Вы обязаны знать, что ЦСУ не частное учреждение. Оно научное учреждение, выполняет определенные работы, необходимые для социалистического строительства. Бросая указанные выше неверные утверждения в ряды партийных товарищей, а через них и через печать — и в население, от точности и полноты сведений которого зависит и точность и полнота статистических сведений, Вы несомненно создаете условия, при которых работы государственной статистики не могут протекать нормально, Вы, несомненно, прививаете подозрительность и неверие к работам ЦСУ, ибо Вы заявляете, «как можно верить после этого цифрам ЦСУ».

Вы, стойкий и старый партийный товарищ, привыкли говорить правду и поэтому я глубоко убежден, что Вы и теперь скажете и членам партии и населению правду — что Ваши утверждения о деятельности ЦСУ не соответствуют действительности в указанном мною отношении.

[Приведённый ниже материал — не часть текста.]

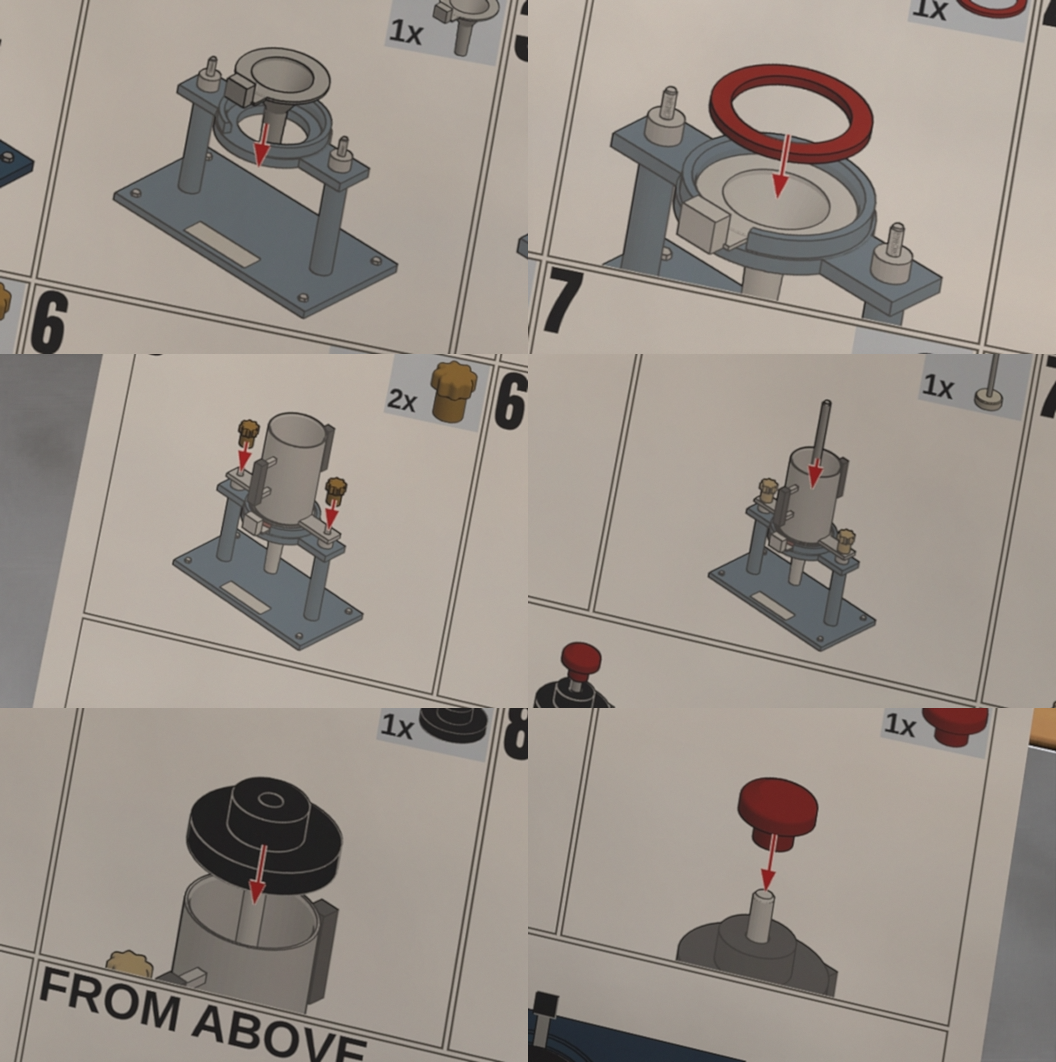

С коммунистическим приветом П. Попов.

P. S. Против ЦСУ помещается ряд статей в Правде, мои статьи — ответы — не печатают. Разве это нормально?

РЦХИДНИ. Ф. 558. Оп. 2. Д. 192. Л. 1-2. Машинописный текст.

Примечания:

1 Речь идет о политическом отчете ЦК, сделанном Сталиным на ХIV съезде ВКП(б) 18 декабря 1925 г.

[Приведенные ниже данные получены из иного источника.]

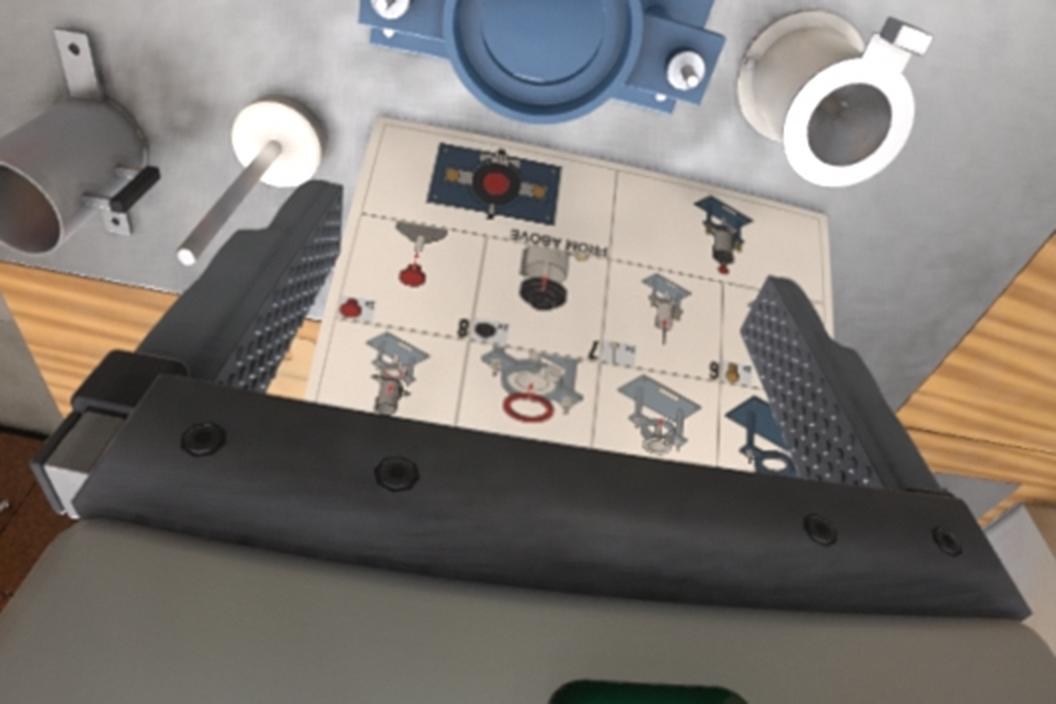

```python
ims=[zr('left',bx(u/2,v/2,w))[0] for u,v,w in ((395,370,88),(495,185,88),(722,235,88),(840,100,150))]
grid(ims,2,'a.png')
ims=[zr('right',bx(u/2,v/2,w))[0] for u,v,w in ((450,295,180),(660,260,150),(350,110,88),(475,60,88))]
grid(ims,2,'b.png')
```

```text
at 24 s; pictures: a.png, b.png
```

2 ХIV съезд Всесоюзной Коммунистической партии (большевиков). Стенографический отчет. М.-Д., 1926. С. 44.

 

№ 195

С. М. Киров — М. Л. Маркус-Кировой

[декабрь 1925 г.]

 

Дорогая Маруся!

Ждал от тебя более подробных известий, чем краткая телеграмма, но оказалось — напрасно. Уезжая, я тебе писал, не нужно ли что тебе купить, ответа нет. Хотел купить тебе вязаную кофту, или, как ее назвать, вроде той, что есть у тебя, но только в сто раз лучше. Не знаю, какой размер, какой цвет, а на авось не стоит покупать.

Настроение здесь у меня очень плохое. Из газет ты узнаешь, что на съезде у нас идет отчаянная драка, такая, какой никогда не было1. Читай аккуратно «Правду», будешь в курсе дела. В связи с этой дракой здесь стоит вопрос о посылке меня на постоянную работу в Ленинград. Сегодня об этом говорили очень определенно. Я, конечно, категорически отказываюсь. Серго также против моей посылки туда. Не знаю, чем это кончится. Через неделю, а быть может раньше, съезд закончится, немедленно выедем домой.

Как ты?

Если у «Бима» шишки не исчезли, помажь его еще раз бальзамом, авось поможет.

Будь здорова.

Твой Сергей

РЦХИДНИ. Ф. 80. Оп. 25. Д. 8. Л. 1-2. Автограф.

Примечания:

1. ХIV съезд ВКП(б) проходил с 18 по 31 декабря 1925 г.